El pelaje le pareció sedoso al tacto a pesar del cemento que lo había cubierto por quien sabe cuánto tiempo y aunque tenía una fina capa de polvo seguía poseyendo el brillo lustroso de la vida. Un detalle inusual que además explicaría la ausencia del característico olor dulzón y agrio de la muerte.

Nuevamente se atrevió a tocarlo, ésta vez posando con firmeza los dedos, y notó una inusual calidez emanar del cuerpo.

¡Aquello estaba vivo!

O había muerto hace poco. No tenía idea.

Sólo tomó el cincel y continúo martillando con ganas hasta que una hora después el escaso cabello que aún le quedaba en la nuca se le puso de punta.

Lo que yacía emparedado en su casa, era un grueso antebrazo humanoide cubierto de pelo negro azulado con la mano aún aprisionada en la profundidad del concreto.

En éste punto el viejo ya no sabía si seguir escarbando o llamar a alguien que supiera qué debía hacer con ese macabro descubrimiento. Pero su curiosidad pudo más que su nerviosismo. Continuó escarbando hasta que del agujero surgió la enorme mano con piel oscura y gruesa y largos dedos terminados en garras agudas que se obstinaban en sujetar algo parecido a una piedra demasiado lisa y de color marrón claro.

Vilhem Moritz estaba tan sorprendido por lo que había encontrado que sin importarle el antiestético agujero que le había hecho a su muro continuo picando la pared cuidando de no dañar lo que fuese que aferraba la mano.

Aunque a veces se lamentaba que sus hijos casi no lo visitaban, en ese momento se sintió afortunado de vivir sólo pues nadie pudo escuchar el grito que pegó cuando el brazo repentinamente se soltó dándole un susto de muerte. Menos mal que era un hombre de buena madera o la próxima vez que hubieran ido a verlo sus hijos habrían encontrado a tres cadáveres en el sótano.
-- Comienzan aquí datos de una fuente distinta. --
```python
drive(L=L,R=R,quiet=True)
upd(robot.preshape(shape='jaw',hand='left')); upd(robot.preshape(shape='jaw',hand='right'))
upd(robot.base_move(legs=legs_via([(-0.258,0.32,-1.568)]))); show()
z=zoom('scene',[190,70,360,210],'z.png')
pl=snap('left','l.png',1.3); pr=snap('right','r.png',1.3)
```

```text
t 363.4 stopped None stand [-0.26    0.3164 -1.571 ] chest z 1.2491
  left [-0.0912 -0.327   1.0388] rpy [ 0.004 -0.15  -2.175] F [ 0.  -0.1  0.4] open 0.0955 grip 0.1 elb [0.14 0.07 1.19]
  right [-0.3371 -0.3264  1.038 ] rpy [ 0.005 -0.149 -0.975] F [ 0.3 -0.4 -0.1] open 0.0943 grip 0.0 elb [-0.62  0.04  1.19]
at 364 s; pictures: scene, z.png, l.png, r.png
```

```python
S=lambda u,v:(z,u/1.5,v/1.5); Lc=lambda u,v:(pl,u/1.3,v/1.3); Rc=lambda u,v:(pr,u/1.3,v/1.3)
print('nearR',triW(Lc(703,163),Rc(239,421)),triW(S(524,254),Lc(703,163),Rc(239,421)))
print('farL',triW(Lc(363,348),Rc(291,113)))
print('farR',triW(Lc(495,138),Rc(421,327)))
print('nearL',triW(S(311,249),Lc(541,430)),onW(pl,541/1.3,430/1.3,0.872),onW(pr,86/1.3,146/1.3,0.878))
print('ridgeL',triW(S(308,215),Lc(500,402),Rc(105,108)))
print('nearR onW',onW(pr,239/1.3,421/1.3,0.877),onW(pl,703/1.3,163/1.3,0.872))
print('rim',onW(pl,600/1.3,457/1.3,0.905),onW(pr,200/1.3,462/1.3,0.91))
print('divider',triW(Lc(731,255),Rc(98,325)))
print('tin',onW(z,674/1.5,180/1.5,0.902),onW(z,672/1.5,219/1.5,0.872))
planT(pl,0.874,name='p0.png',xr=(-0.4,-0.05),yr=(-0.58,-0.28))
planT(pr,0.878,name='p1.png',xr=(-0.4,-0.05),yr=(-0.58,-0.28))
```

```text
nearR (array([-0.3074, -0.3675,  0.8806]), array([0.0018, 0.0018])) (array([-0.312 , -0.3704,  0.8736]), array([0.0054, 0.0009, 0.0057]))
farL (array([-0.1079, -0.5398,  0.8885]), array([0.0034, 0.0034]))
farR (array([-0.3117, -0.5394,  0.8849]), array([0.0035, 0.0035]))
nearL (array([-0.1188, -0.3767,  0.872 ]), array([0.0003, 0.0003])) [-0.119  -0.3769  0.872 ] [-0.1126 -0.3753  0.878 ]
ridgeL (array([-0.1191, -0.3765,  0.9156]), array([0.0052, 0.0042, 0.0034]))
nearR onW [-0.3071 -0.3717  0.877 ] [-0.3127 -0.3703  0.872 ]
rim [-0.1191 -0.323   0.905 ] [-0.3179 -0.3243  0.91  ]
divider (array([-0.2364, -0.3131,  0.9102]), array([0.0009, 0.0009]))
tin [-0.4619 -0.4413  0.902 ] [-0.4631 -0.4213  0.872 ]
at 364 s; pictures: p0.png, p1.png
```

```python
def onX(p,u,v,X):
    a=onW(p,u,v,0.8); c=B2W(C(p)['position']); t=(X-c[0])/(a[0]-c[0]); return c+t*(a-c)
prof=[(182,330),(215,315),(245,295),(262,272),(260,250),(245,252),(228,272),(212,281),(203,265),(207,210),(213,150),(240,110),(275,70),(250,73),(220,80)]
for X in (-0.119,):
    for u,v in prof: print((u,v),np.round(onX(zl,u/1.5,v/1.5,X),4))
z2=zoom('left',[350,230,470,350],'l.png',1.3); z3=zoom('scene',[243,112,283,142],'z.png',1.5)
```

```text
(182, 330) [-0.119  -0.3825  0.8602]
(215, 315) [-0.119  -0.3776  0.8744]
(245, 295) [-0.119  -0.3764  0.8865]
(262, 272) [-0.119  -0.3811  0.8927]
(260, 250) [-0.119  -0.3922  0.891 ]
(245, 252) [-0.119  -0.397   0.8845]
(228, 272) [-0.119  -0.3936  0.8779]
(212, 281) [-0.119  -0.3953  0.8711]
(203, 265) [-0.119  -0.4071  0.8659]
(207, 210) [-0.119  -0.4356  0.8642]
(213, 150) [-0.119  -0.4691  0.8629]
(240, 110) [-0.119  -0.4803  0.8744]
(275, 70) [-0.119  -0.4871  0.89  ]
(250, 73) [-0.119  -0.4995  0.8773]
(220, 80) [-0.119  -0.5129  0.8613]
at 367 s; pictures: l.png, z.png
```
Asustado, el anciano se acercó lentamente a inspeccionar y descubrió que a lo que se había aferrado la mano por quien sabe cuanto tiempo, era un cráneo humano con los colmillos más largos que jamás había visto.

El viejo estaba tan atonito que tardó un momento en reaccionar a lo que eran los dos descubrimitos más importantes del siglo y era su obligación no postergarlos más. Subió las escaleras tan rápido como pudo y telefoneó a su amigo Bertram Zumpt, editor en jefe de un reconocido periódico local, para que enviara a alguien a cubrir el acontecimiento.

Pero ese alguien nunca llegó.

En su lugar un par de hombres altos con aspecto de gangters pero acento eslavo, llegaron a la puerta del señor Vilhem Moritz diciendole que venían a ver el hallazgo. Al viejo le causaron cierto recelo en cuanto los vio que sintió el impulso de no permitirles entrar pero sus alarmas ineternas le susurraron que no se insterpusiera y les dejó entrar.

Cuando ellos entraron, el señor Vilhem Moritz jamás volvió a salir de su casa.